A nota técnica encaminhada na semana passada pelo MME (Ministério de Minas e Energia) ao TCU (Tribunal de Contas da União) com as diretrizes da renovação das concessões de distribuição atende a alguns dos principais pleitos das concessionárias. Também busca dar mais poderes para a ANEEL (Agência Nacional de Energia Elétrica) mudar a estrutura tarifária em diferentes áreas de concessão, ampliando as possibilidades de customização regional, o que pode render saídas para áreas problemáticas, como Amazonas e Rio de Janeiro. Isso implica ter um poder regulador fortalecido.

O desafio será criar, a partir do decreto, um modelo que traga equilíbrio econômico-financeiro para as empresas e um ambiente de livre concorrência em um momento em que o modelo comercial da distribuição se transforma. Isso exigirá articulação com o TCU e a ANEEL e poderá também demandar diálogo com o Congresso.

Em algumas questões, como na separação fio e energia, haveria necessidade de alteração legal, acreditam alguns agentes e advogados. Sem modificações estruturais e aprovadas no Congresso, a indefinição poderia prejudicar o equilíbrio econômico-financeiro dos contratos. Outro fator importante é o tempo, uma variável que ganha importância por conta da situação da Light, em RJ (Recuperação Judicial) desde maio.

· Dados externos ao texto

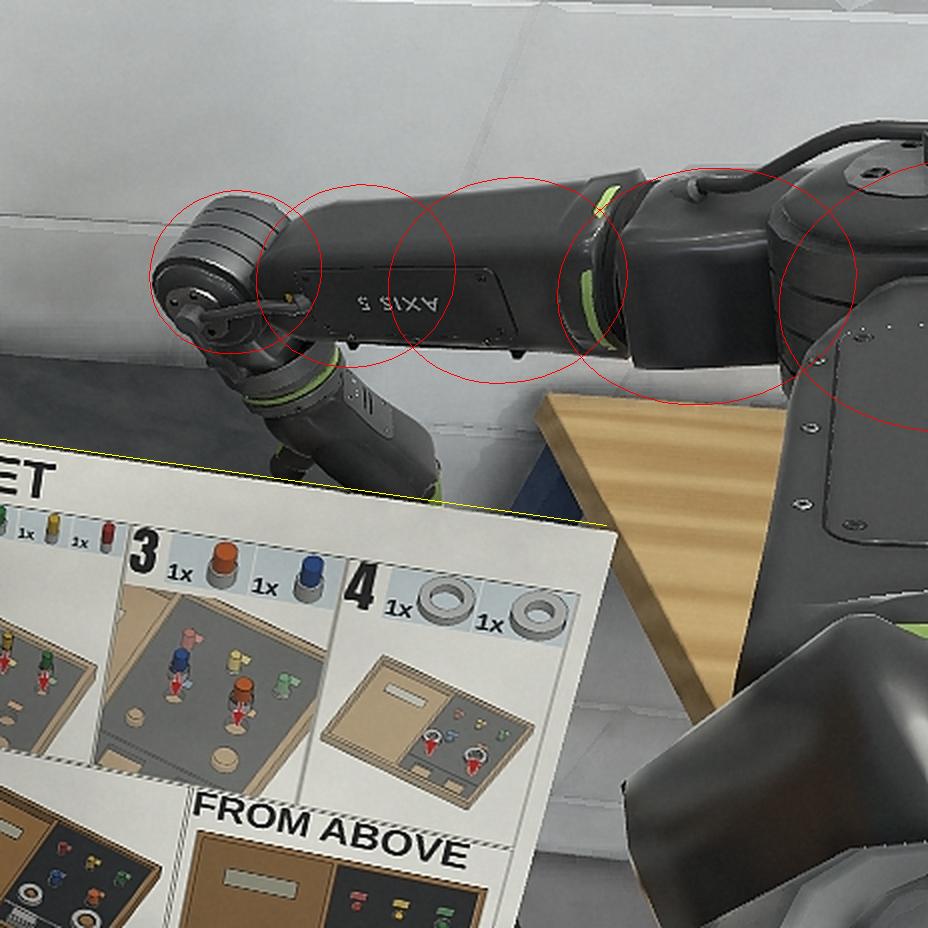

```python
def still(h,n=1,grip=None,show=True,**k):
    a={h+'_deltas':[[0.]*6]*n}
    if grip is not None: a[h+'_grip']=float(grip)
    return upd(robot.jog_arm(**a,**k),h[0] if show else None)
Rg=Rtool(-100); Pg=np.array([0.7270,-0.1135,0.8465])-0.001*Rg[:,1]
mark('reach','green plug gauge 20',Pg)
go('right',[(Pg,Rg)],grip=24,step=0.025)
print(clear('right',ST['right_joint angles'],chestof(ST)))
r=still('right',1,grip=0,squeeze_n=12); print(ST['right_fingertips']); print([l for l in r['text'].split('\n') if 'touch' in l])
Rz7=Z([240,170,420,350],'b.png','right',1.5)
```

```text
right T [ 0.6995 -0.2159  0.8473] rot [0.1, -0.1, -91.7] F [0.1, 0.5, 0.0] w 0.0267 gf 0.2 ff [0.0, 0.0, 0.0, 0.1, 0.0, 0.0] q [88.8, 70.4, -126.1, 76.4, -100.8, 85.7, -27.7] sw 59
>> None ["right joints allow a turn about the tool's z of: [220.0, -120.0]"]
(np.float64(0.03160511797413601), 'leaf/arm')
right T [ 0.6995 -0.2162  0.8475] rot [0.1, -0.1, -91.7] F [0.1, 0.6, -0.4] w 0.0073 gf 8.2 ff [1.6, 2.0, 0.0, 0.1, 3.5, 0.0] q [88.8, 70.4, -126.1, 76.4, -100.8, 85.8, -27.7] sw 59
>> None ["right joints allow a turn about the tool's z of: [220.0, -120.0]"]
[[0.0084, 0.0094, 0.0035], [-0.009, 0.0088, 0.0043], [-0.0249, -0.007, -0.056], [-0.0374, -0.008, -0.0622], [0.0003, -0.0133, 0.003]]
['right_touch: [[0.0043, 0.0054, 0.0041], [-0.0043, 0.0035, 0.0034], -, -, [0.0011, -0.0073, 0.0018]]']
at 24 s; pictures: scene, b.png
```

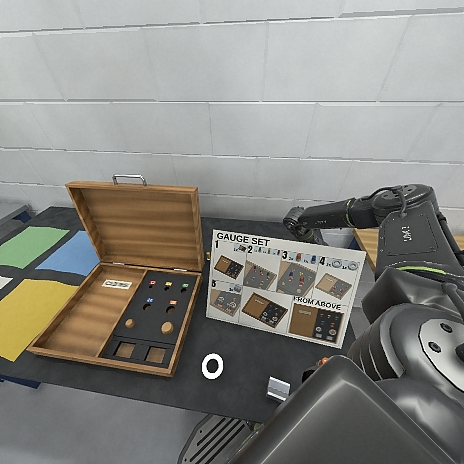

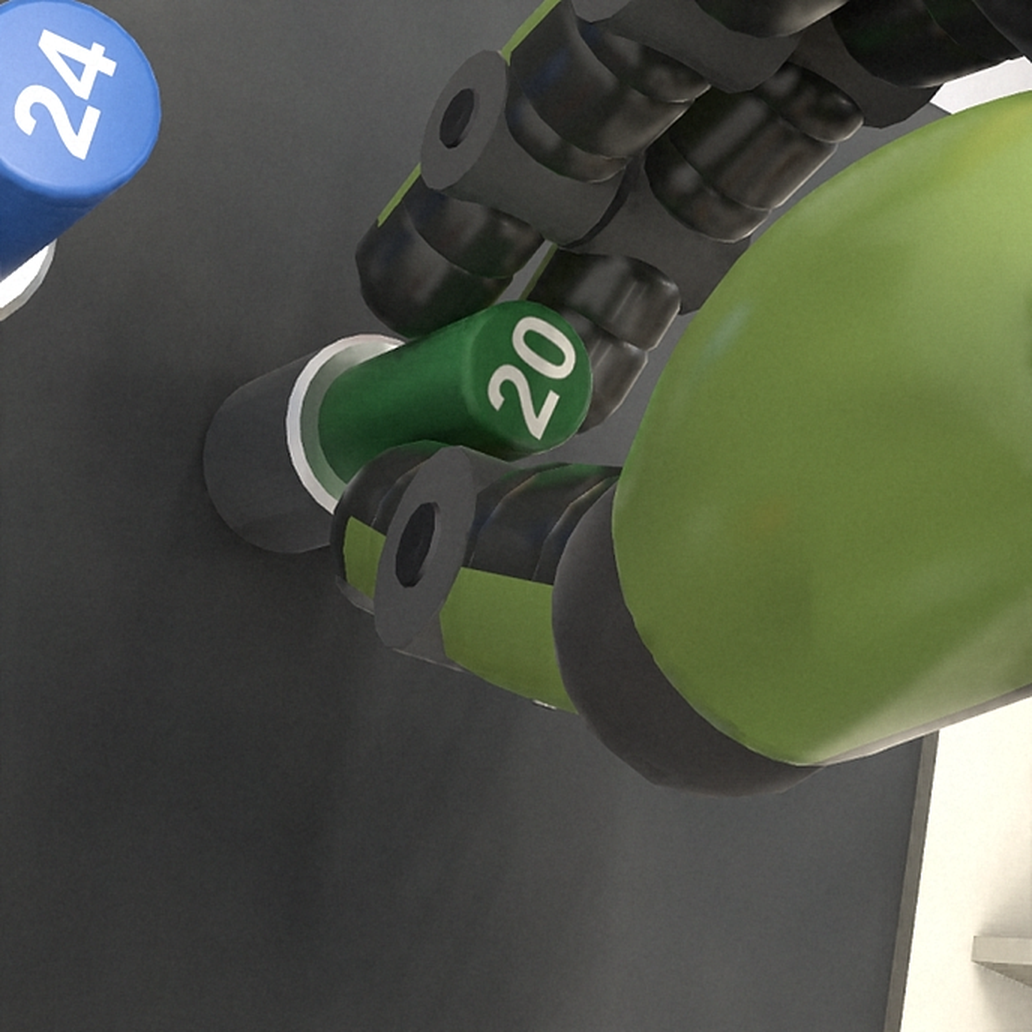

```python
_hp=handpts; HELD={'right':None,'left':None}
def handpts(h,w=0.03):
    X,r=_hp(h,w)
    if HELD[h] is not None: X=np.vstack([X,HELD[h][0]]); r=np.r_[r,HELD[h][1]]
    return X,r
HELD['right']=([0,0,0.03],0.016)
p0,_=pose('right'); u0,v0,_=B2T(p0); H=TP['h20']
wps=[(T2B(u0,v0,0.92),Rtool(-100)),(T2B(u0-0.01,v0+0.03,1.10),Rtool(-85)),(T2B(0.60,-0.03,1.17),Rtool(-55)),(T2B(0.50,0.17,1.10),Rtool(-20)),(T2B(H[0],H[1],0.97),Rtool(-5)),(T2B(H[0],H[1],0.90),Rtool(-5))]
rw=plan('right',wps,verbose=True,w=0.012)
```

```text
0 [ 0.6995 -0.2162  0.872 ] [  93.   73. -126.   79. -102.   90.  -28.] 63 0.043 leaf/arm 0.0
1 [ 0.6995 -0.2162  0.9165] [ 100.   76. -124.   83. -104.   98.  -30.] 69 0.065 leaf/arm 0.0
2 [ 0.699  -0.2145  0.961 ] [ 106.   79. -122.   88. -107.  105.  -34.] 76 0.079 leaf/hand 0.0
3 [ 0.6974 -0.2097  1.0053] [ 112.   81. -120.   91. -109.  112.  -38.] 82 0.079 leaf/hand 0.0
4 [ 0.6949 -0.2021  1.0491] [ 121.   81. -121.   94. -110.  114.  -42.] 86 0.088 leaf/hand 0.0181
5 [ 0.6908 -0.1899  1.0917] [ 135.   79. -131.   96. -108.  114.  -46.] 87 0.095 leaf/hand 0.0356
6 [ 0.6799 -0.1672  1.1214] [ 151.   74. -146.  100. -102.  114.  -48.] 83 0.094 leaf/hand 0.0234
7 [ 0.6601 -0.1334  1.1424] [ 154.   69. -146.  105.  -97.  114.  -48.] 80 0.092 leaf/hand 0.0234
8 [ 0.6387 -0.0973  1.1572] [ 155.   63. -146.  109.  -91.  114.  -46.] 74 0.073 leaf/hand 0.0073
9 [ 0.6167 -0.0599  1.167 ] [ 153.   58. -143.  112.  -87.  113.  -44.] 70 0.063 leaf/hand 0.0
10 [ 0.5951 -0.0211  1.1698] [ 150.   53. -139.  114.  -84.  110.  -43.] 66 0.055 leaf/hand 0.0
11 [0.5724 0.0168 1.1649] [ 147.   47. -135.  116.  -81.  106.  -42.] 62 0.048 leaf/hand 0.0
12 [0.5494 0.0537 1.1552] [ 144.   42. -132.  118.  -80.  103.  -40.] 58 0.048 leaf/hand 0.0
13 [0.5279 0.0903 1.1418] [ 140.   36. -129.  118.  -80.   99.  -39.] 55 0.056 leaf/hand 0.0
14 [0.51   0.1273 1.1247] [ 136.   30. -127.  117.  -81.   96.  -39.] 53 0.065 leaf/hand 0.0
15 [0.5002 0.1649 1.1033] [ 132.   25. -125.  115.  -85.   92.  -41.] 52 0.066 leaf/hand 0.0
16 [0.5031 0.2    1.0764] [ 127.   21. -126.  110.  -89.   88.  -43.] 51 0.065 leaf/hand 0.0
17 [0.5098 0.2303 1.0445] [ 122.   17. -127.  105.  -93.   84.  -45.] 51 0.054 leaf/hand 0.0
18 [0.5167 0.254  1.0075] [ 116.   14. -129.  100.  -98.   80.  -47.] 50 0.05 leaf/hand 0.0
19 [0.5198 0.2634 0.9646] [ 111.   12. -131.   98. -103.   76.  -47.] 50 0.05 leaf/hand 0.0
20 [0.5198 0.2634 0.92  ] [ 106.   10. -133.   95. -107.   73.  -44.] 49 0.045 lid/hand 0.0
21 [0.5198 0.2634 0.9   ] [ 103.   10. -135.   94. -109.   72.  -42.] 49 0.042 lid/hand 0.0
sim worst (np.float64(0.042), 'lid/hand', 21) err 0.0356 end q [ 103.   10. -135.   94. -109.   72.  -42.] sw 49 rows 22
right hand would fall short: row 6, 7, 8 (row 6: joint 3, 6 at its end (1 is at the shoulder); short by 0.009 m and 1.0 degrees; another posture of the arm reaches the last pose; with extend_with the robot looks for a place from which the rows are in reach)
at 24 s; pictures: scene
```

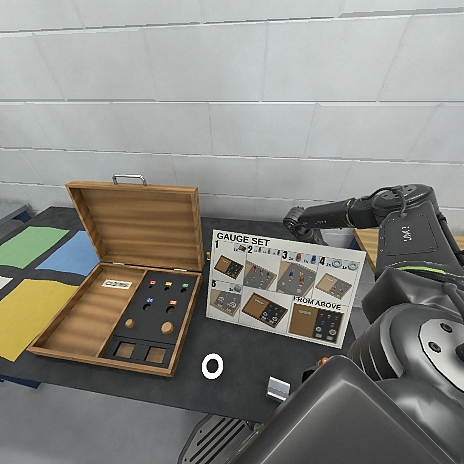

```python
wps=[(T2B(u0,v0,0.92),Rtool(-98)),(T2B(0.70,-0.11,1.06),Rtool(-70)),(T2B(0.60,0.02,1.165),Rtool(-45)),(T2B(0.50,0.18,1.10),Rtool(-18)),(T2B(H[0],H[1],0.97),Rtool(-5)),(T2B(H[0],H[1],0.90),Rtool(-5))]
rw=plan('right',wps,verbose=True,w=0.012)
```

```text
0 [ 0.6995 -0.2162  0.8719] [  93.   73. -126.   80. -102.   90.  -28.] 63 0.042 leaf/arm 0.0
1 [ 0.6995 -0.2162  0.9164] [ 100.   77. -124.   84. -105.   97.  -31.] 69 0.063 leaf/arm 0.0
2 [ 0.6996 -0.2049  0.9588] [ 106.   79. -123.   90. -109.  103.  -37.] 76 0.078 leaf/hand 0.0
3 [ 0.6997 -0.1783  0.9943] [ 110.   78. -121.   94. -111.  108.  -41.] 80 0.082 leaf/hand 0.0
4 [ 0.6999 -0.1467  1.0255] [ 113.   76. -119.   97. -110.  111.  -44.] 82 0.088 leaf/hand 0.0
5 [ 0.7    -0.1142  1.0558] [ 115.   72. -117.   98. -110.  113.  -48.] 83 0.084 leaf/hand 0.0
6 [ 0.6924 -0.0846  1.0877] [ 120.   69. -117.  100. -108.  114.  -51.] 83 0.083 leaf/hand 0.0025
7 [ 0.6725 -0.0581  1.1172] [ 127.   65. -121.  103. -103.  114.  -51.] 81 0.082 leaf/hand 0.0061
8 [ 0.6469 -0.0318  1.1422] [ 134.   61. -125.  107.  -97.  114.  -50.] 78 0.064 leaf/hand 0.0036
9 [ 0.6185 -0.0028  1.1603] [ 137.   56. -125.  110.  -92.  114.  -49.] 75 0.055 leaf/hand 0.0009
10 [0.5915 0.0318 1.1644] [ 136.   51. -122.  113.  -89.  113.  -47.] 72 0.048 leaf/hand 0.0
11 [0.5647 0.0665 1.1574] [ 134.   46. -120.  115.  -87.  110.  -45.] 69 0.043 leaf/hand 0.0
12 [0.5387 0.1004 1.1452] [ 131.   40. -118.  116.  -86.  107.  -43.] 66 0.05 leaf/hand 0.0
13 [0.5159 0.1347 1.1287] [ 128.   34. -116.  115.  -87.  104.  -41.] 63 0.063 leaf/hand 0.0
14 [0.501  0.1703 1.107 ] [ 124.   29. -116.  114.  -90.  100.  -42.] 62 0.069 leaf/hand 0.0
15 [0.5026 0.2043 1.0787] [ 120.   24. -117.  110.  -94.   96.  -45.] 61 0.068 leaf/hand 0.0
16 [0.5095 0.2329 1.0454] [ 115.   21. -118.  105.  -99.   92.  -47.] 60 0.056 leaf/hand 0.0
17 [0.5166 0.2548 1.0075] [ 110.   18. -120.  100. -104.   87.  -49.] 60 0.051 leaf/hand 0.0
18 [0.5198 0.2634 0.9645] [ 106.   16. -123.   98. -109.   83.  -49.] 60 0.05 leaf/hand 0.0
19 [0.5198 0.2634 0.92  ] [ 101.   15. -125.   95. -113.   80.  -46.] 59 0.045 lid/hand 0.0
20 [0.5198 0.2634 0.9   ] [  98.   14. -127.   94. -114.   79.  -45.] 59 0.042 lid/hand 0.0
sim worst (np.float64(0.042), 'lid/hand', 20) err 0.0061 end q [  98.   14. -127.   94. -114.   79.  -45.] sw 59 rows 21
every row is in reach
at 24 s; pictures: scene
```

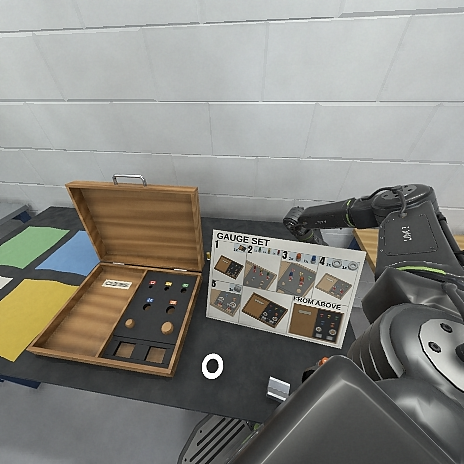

A expectativa do governo é de que até outubro o decreto possa ser publicado. O prazo é considerado apertado por muitos, por duas razões: 1) o tempo de análise do TCU e eventuais sugestões que poderiam levar a mudanças no decreto; 2) incerteza se o processo também passará por discussão no Legislativo, depois de o deputado João Carlos Paolilo Bacelar Filho (PL-BA), relator da Subcomissão de Prorrogação das Concessões de Distribuição, grupo formado dentro da Comissão de Minas e Energia da Câmara dos Deputados, ter dito que o Congresso deve ser envolvido.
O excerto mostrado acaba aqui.